Growing up in Florence, Prahlad Bubbar was also attracted to the art of the Surrealists.  One of the first exhibitions he attended was I Surrealisti staged in Milan in 1989 and curated by Schwarz.  The two met in 2007 and Bubbar was introduced to Schwarz’s collection of Indian miniatures.  This exhibition stems from their friendship and mutual interests.

Indian art regularly inhabits realms of the ‘unconscious’ exploring fantasy, myth and mystical themes.  A Fantastical Elephant Driven by Demons Past a Waq-Waq Tree, a brush drawing of a composite elephant dating to around 1625, is a masterpiece of early 17th century draughtsmanship by an Imperial artist working at the Islamic courts of the Deccan or Mughal Empire.  While it is an exuberant display of artistic virtuosity, it also has mystical undertones, illustrating a belief in the divine unity of all living beings. The vibrantly coloured A Composite Ram from Kota, Rajasthan, circa 1750, sees this tradition played out in a Hindu context, while Lovers in Union, a painting on cloth from 18th century Orissa, invokes the theme once more, their erotic coupling a metaphor for union with the divine.

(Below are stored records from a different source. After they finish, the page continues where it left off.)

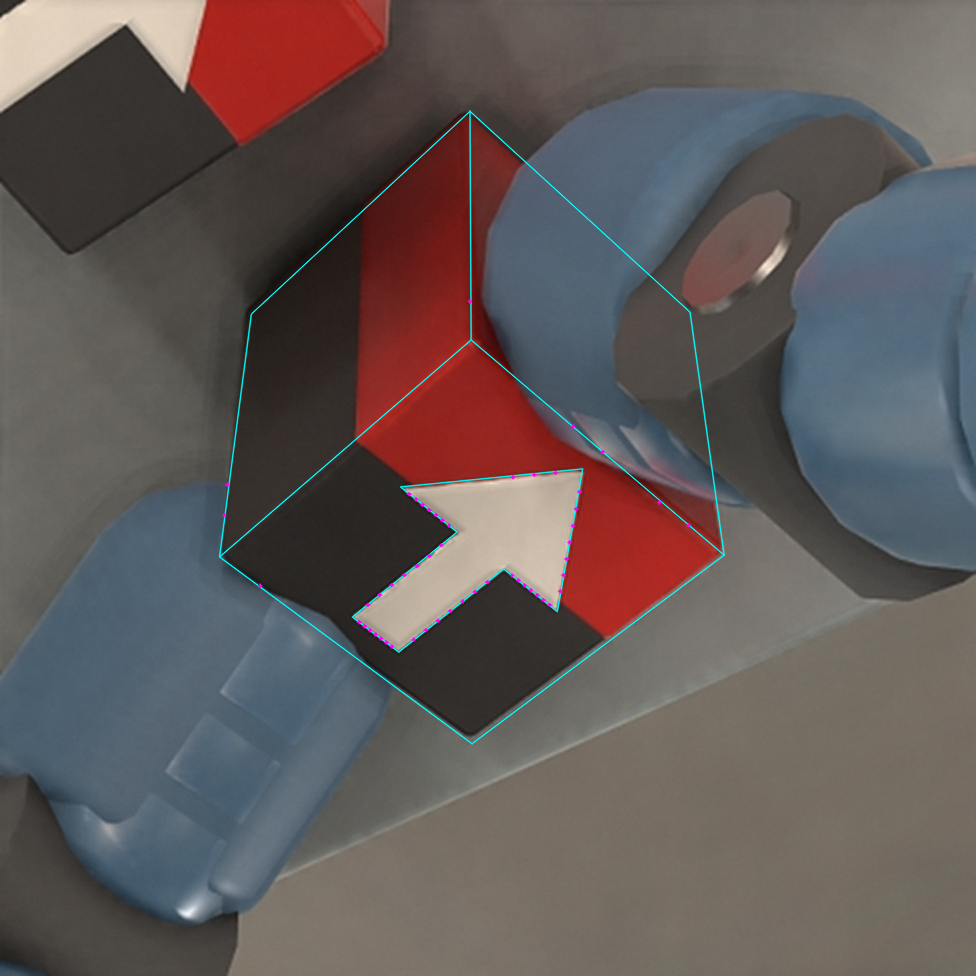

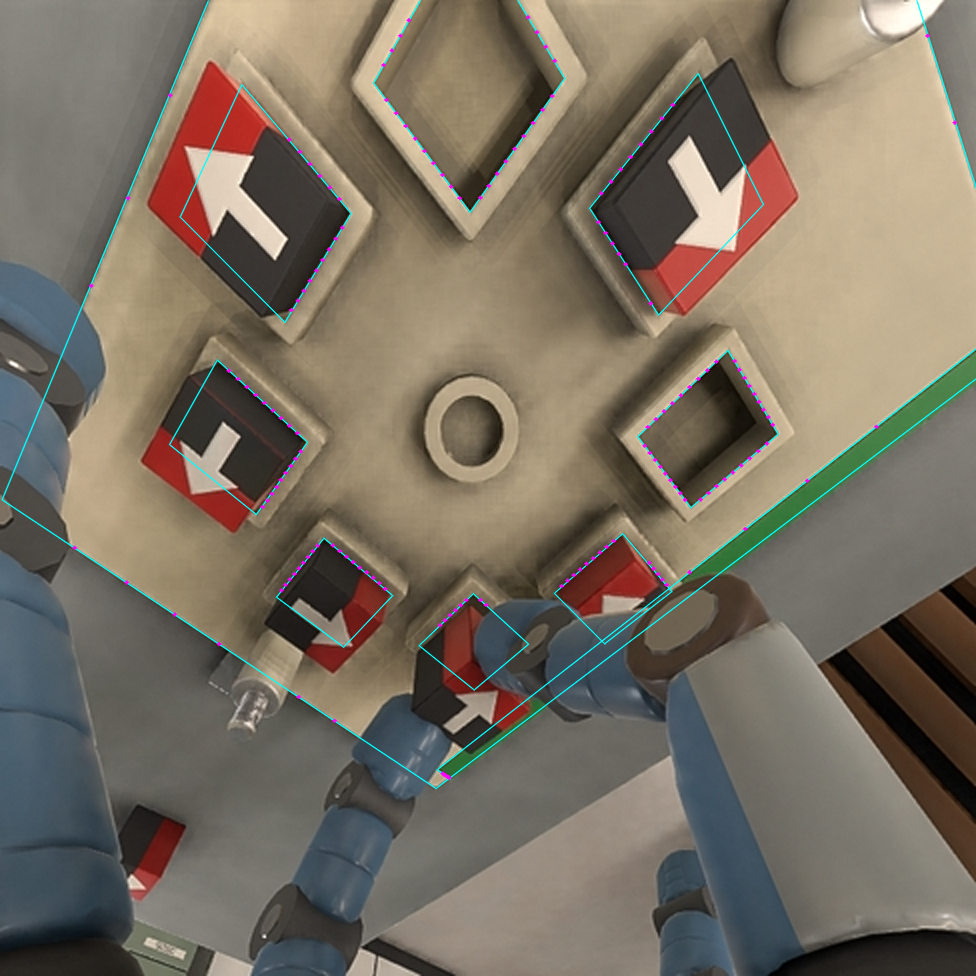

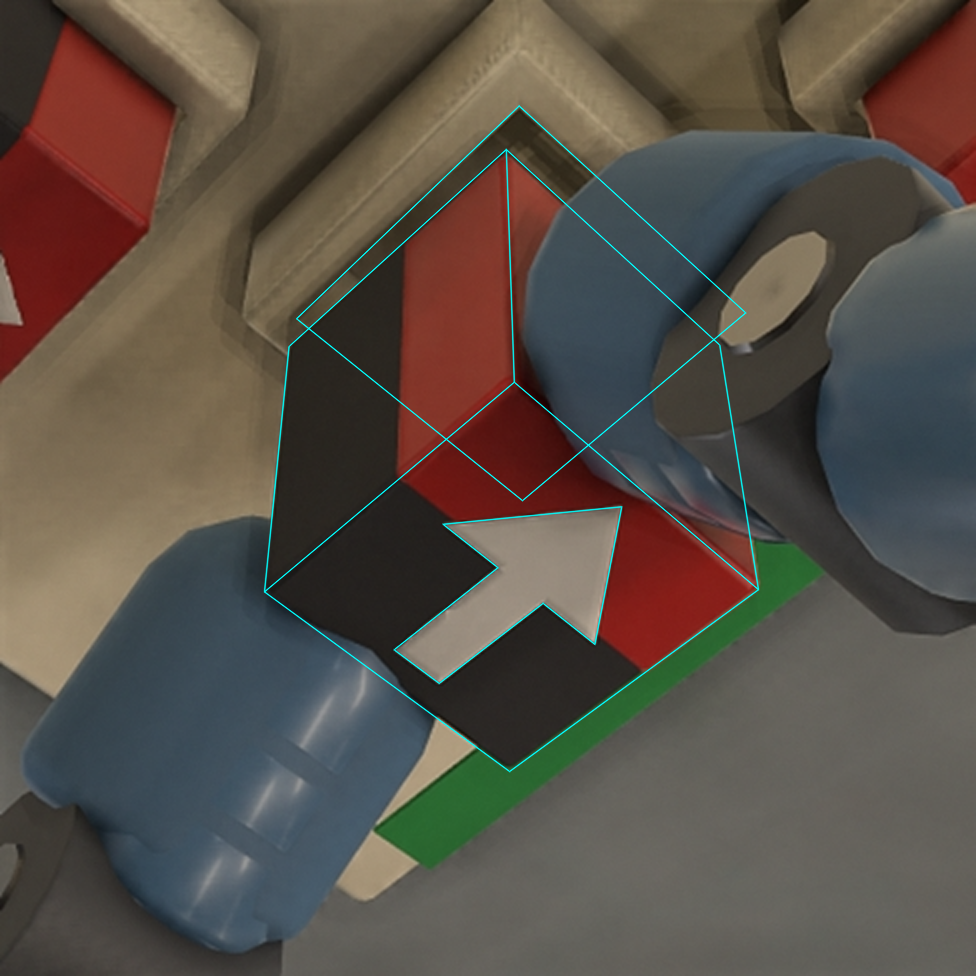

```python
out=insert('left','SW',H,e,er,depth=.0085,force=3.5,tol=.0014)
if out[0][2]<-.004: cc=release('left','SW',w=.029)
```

The exhibition also features significant works from the Tantric traditions of India and Nepal.  Tantra is a complex concept with many facets, but it can broadly be defined as referring to practices based on a group of historic texts called ‘Tantras,’ which emphasise specific rituals, secrecy and the importance of the teacher (guru) in the pursuit of spiritual gain.  A folded manuscript from 18th century Nepal, The Chakras of the Subtle Body, is a manifestation of the seven ‘chakras’, or internal centres of energy, within the ‘spiritual’ body.  The painting is over three metres long and accompanies a Hindu text that outlines specific mantras (sounds or words to aid meditation).

The Yantra of the Goddess Bagalamukhi, one of the ten goddesses of great wisdom – the yantra being her Tantric geometric symbol, painted in Guler, Punjab Hills, circa 1800-20, is a rare example of a Tantric diagram of courtly patronage. Chinnamasta, the self-decapitated tantric goddess, also from a Guler workshop circa 1800-20, conveys the full power and intensity of Tantric imagery through the lyricism of one of India’s most celebrated painting schools.

Other works include Indra Rides His Elephant Airavata, a painting of the king of the gods from the Pahari Hills, circa 1825, and a folio from a Ragamala Series (garland of musical melodies) from Hyderabad, circa 1760.

The Surreal in Indian Painting: Select Works from the Arturo Schwarz and other Private Collections. 4 October to 15 November 2013, Monday to Friday, 10 am to 5 pm. Prahlad Bubbar, 33 Cork Street, London W1S 3NQ.